In response, we get the encrypted text, and a 128bit tag which
is specified as a list of 16 bytes:
Ks = [84,148,85,236,235,183,51,68,144...],
IV = [182,70,102,111,6,170,45,76,148...],
CipherText = "Pç,õ",
Ts = [119,23,173,207,167,255,29,135,101...].
Again, the key must be kept completely secret.
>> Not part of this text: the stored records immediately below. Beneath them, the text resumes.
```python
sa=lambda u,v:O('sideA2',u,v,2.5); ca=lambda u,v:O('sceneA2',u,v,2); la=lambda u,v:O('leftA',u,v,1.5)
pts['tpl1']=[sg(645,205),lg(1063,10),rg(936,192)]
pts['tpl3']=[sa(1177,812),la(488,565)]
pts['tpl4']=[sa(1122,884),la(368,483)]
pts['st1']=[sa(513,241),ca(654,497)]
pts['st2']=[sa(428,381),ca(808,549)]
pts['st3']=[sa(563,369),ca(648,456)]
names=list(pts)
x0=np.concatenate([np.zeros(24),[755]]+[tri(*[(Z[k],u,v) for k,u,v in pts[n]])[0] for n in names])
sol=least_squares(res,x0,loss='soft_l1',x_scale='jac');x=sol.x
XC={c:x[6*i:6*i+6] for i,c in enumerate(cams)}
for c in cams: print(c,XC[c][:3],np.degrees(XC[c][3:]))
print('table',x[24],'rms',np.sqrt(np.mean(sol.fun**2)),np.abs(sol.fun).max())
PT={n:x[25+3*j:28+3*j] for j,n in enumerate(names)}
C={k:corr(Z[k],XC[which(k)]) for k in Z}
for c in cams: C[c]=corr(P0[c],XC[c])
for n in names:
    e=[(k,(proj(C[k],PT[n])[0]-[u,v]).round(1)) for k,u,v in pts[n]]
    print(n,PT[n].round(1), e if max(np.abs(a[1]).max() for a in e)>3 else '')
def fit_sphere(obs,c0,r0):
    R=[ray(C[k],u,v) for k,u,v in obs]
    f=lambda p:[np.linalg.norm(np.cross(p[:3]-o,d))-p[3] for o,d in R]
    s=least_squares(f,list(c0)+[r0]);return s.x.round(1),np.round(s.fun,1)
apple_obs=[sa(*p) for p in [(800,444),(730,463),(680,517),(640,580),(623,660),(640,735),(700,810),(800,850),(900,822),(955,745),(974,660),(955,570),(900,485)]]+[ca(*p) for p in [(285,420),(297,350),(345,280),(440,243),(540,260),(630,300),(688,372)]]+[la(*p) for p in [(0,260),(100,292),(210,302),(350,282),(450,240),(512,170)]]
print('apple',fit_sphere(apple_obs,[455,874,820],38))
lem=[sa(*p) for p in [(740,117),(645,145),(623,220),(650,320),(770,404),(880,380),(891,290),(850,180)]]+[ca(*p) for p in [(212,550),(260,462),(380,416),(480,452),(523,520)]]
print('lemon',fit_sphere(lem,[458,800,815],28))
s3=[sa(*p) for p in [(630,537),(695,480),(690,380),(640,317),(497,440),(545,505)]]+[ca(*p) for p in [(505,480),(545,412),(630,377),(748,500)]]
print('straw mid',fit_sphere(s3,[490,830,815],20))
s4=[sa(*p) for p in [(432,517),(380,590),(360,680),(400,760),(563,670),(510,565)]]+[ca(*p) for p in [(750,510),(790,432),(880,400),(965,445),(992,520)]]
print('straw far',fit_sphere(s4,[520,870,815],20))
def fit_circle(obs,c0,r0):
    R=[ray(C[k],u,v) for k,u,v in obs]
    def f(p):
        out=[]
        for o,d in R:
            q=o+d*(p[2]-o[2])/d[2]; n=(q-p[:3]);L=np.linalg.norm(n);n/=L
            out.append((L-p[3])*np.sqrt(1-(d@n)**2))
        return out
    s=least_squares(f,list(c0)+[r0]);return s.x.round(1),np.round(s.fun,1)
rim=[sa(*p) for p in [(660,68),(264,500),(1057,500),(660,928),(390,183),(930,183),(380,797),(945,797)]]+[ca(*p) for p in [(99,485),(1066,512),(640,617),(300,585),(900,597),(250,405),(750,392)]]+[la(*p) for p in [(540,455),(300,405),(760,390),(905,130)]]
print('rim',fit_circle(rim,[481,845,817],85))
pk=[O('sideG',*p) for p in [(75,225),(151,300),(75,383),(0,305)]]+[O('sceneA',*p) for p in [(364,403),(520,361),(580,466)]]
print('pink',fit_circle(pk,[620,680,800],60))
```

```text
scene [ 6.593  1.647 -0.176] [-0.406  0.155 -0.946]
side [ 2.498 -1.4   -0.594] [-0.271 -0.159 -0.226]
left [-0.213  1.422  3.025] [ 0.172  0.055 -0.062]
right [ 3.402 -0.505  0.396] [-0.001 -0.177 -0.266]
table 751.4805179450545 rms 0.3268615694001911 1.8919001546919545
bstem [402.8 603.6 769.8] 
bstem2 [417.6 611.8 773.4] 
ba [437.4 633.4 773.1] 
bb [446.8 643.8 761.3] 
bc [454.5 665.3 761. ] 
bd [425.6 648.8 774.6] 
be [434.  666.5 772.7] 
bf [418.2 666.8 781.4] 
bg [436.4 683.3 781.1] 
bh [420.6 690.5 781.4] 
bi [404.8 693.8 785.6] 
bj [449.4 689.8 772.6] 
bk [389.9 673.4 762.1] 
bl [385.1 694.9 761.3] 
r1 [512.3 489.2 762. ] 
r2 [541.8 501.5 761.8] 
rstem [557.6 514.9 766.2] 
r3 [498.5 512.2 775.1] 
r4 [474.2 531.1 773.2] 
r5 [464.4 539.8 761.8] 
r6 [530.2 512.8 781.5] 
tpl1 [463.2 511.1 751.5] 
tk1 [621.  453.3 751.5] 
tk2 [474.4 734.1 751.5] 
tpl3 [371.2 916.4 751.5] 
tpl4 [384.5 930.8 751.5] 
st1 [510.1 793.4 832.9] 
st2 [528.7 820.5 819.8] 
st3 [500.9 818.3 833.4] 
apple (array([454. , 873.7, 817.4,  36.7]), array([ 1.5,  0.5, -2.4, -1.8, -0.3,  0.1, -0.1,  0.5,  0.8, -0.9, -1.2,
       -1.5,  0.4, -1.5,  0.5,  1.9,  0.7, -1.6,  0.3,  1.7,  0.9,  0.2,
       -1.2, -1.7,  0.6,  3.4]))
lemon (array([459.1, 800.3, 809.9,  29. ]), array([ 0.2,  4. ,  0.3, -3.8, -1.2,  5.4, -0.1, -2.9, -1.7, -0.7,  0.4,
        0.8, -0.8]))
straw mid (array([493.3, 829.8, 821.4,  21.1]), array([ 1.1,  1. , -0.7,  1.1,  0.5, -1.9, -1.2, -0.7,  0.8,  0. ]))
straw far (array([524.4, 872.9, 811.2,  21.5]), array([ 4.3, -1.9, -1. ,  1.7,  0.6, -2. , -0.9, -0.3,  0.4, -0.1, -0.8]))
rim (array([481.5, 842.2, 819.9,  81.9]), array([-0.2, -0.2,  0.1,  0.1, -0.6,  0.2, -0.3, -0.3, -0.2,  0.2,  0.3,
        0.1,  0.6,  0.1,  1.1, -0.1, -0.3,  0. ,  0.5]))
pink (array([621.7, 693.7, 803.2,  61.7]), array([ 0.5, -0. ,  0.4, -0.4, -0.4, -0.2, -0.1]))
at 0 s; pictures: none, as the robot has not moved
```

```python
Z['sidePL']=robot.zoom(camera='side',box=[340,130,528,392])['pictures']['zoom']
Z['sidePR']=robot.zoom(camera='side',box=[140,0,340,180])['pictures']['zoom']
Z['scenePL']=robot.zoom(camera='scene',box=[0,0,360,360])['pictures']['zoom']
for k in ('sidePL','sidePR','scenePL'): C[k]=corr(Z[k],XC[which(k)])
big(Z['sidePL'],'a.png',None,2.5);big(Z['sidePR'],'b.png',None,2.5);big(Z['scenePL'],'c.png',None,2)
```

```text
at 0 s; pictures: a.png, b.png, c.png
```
In contrast,
the tag and nonce (IV) can be safely stored and shared in
plain text.
Decryption only works if the correct tag is supplied. For
example:
? crypto_data_decrypt($CipherText, 'chacha20poly1305', $Ks, $IV, PlainText, [tag($Ts)]).
PlainText = "test",
CipherText = "Pç,õ",
Ks = [84,148,85,236,235,183,51,68,144...],
IV = [182,70,102,111,6,170,45,76,148...],
Ts = [119,23,173,207,167,255,29,135,101...].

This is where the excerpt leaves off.